Jill O'Bryan, nm.1.17 (Frottage), graphite on paper, 120" x 72", 2017.

===Frottages===
O’Bryan's ground rubbings, or frottages, represent a more outward-focused aspect of her work. She began these highly physical drawings in 2006 as a way to connect to and record her corporeal interactions with the New Mexico desert land. They were made by laying out large sheets of white paper on the mesa, then lying on top of the paper and making rubbings with chunks of graphite to reveal impressions and pull out the texture of the rocks below. Reviewers have likened these works (e.g., the 12-foot-tall, scroll-like Untitled #10, 2008 or NM.1.22, 2022), variously, to human skin or X-rays, topographical maps or entire landscapes, grave-rubbings, and Australian Aboriginal drawings.

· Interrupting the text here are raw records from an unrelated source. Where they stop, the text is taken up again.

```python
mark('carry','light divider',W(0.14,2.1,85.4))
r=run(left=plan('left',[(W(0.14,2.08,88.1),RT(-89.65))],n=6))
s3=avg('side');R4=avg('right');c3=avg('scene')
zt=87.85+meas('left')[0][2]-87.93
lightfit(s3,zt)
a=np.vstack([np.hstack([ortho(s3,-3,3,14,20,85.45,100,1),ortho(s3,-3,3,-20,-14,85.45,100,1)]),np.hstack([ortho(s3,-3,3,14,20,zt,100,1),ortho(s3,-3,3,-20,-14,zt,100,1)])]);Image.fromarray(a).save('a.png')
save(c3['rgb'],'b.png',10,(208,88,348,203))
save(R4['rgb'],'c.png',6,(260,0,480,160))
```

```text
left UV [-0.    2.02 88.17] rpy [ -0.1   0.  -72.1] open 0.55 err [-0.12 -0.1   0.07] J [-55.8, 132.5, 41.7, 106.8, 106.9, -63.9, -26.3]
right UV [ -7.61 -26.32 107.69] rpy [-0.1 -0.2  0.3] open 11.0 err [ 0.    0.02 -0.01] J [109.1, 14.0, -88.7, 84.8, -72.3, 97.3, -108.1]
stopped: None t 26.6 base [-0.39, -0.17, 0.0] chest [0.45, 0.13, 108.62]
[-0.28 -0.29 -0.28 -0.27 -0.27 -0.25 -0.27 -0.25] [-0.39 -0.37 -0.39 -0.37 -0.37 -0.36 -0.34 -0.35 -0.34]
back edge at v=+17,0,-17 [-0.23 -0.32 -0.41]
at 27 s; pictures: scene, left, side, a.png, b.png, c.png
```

They have suggested that her mark-making in these drawings embeds the landscape into paper (rather than describing it), facilitating its organic emergence from the white surface. Paul Ardenne described the marked paper as "both the surface of inscription and of exchange … equivalent to a situation of intercession: art makes nature speak, and nature makes art speak."

In her 2017 exhibitions "Mapping Resonance" (Center for Contemporary Art) and "Inside Nature and Time" (Mayeur Projects, with Charles Ross), O’Bryan presented frottages alongside a new, related body of work involving impressions made of metates—flat rocks with hollowed, oblong depressions formed by grinding grains on top of them. She created the "Metate Paintings" by filling the rocks with India ink or tea, then laying rice paper into them overnight. They have been described as soft, defuse and fluid, organic demarcations of black, grey, and sepia that evoke expanding stars or time; she exhibited them horizontally, on platforms placed at a slight elevation from the gallery floors. These shows also included a series of circular and conical, downward-pointed plaster vessels, which captured light and reflected it outward and skyward; they allude to both drought and the potential for replenishment.

===Public artworks===
In 2015, O'Bryan was commissioned by The Phillips Collection to create the outdoor sculpture one billion breaths in a lifetime in Washington, DC. The sculpture consists of reflective, polished chrome text of the work's title, in script. "One billion" represents O'Bryan's calculation of the breaths a person would take in a long life of roughly 97 years.

She has also created two related billboard works located between Las Vegas and Santa Fe on I-25 (formerly Route 66), each consisting of black text on a bright yellow background. The first, A Billion Breaths (2013), read "To breathe 1 billion breaths you must live 97 years, 309 days, 6 hours, 51 minutes, 40 seconds." The second, created during the COVID-19 pandemic in 2021, read: "7.8 billion of us breathing together right this moment."

==Collections==
O'Bryan's work belongs to the Brooklyn Museum, Colby College Museum of Art, Davis Museum, National Gallery of Art Library, New Mexico Museum of Art, and the Sarah-Ann and Werner H. Kramarsky Collection, among other collections.